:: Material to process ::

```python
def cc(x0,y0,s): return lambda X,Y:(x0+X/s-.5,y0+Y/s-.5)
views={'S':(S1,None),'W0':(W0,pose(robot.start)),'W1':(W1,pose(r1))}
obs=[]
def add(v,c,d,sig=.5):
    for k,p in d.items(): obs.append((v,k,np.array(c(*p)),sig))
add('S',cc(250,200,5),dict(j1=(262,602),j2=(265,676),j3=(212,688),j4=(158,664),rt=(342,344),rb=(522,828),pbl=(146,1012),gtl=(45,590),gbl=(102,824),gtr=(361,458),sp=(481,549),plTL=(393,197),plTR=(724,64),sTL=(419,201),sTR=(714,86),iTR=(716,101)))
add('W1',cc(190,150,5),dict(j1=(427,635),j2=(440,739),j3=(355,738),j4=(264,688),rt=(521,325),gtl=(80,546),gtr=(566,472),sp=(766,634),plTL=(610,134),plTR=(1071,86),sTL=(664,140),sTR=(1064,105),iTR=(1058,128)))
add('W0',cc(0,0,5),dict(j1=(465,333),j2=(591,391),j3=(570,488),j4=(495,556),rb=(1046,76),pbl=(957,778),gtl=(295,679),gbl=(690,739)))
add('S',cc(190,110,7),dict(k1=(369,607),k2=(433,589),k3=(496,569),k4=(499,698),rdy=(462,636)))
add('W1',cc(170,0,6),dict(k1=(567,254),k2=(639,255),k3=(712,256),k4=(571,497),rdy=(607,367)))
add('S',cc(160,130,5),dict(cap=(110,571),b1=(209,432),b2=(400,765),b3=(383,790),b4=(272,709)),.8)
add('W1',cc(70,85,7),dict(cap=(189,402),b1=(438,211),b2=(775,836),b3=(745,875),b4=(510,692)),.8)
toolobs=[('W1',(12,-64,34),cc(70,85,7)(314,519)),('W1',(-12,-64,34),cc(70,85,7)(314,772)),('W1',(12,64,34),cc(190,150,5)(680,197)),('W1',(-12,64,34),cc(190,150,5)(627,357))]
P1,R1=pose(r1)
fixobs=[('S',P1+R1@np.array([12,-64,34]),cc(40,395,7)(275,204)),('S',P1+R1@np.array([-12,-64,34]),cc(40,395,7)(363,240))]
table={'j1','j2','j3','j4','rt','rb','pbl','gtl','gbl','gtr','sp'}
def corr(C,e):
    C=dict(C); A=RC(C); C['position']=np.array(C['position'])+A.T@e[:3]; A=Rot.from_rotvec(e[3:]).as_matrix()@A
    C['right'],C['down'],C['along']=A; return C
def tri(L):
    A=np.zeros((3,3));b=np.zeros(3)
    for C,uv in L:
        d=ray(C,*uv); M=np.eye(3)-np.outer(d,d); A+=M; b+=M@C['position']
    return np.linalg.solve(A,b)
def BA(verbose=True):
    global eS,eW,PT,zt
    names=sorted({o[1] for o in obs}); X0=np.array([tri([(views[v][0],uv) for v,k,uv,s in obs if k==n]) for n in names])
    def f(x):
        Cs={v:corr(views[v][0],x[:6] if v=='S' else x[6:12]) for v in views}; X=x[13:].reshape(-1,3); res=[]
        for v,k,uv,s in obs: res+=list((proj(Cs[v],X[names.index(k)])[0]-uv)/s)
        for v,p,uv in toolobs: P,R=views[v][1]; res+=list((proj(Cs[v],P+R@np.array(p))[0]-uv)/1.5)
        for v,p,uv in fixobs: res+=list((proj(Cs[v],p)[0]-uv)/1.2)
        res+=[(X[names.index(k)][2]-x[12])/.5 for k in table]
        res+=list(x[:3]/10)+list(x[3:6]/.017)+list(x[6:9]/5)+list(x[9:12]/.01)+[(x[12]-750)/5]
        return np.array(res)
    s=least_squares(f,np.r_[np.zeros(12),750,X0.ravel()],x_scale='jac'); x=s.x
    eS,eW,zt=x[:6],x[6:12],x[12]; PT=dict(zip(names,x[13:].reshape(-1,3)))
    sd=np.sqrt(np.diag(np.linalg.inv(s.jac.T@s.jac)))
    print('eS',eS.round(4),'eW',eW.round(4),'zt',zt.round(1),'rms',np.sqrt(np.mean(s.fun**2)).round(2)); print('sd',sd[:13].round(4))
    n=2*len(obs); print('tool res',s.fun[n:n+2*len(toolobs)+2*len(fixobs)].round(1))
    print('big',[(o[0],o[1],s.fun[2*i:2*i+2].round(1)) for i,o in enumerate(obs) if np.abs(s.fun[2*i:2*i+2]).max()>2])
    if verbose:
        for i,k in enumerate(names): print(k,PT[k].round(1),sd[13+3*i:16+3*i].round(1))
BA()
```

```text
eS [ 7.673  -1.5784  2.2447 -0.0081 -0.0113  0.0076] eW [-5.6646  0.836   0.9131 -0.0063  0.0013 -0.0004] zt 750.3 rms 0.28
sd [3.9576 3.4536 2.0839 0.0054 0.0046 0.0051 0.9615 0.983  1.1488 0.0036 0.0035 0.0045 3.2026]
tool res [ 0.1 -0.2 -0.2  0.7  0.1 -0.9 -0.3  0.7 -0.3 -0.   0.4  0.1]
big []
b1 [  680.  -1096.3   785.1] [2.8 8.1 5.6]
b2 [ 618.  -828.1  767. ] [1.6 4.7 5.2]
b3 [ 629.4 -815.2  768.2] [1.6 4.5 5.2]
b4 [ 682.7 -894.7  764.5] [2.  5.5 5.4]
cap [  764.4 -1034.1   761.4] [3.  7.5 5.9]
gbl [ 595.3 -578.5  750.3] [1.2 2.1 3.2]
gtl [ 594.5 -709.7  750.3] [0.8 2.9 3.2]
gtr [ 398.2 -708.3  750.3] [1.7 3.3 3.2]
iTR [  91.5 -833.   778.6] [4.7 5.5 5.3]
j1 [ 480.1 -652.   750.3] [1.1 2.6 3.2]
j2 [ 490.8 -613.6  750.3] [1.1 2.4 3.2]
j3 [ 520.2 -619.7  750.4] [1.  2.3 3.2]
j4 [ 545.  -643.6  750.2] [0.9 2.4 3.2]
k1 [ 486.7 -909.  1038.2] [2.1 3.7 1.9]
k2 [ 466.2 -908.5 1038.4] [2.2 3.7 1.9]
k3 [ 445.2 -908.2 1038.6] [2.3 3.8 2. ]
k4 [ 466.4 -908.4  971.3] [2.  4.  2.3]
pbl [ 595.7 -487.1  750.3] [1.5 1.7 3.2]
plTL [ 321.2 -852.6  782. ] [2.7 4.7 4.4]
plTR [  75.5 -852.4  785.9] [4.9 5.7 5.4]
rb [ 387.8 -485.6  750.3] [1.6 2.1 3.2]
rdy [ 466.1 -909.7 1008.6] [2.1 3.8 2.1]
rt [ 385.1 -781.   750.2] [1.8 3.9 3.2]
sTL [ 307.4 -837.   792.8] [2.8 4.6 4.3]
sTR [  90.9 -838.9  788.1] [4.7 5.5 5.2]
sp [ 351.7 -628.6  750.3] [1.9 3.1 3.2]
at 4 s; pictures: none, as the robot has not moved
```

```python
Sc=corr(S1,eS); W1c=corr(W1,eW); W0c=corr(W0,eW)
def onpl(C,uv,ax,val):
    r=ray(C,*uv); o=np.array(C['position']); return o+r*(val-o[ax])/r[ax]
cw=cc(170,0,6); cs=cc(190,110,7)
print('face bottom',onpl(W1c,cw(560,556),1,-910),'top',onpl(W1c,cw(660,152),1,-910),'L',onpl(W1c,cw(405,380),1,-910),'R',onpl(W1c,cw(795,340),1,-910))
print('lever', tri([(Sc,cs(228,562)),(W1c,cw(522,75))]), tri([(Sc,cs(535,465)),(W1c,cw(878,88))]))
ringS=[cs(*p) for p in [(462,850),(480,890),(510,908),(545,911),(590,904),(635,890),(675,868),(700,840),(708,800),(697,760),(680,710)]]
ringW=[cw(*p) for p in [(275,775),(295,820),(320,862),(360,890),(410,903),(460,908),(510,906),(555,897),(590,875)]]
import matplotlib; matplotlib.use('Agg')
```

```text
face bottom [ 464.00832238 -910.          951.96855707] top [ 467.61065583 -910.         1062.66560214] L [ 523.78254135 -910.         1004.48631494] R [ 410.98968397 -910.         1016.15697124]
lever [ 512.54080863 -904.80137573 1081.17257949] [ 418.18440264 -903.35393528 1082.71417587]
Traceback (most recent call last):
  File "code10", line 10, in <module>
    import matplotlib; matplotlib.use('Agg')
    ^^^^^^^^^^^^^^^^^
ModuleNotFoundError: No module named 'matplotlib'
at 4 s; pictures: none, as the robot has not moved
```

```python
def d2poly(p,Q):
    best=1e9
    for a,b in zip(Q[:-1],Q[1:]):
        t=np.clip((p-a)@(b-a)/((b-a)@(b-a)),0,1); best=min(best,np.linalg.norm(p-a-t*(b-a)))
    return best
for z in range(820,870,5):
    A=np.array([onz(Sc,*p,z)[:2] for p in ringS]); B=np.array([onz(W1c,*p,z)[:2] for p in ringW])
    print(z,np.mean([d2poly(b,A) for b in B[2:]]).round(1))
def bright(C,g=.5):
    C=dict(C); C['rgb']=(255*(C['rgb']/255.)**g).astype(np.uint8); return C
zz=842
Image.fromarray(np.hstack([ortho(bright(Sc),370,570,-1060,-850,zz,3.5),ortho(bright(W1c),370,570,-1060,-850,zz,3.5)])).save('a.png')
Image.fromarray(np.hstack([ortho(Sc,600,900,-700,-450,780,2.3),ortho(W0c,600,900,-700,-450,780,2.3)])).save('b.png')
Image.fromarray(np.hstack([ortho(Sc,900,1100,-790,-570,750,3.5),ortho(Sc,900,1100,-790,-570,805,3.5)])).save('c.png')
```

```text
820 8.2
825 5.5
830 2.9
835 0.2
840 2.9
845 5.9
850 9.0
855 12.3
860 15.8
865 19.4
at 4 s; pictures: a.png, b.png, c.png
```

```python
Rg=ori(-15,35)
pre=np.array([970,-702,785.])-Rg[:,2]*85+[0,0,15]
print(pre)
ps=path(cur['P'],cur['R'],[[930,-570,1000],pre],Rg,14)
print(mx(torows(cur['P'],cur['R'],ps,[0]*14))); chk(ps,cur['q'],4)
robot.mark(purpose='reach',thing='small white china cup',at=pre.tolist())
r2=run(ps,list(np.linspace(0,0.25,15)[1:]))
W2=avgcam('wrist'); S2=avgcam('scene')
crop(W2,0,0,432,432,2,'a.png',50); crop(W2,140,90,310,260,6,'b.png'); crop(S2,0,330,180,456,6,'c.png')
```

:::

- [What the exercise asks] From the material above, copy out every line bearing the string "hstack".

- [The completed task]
Image.fromarray(np.hstack([ortho(bright(Sc),370,570,-1060,-850,zz,3.5),ortho(bright(W1c),370,570,-1060,-850,zz,3.5)])).save('a.png')
Image.fromarray(np.hstack([ortho(Sc,600,900,-700,-450,780,2.3),ortho(W0c,600,900,-700,-450,780,2.3)])).save('b.png')
Image.fromarray(np.hstack([ortho(Sc,900,1100,-790,-570,750,3.5),ortho(Sc,900,1100,-790,-570,805,3.5)])).save('c.png')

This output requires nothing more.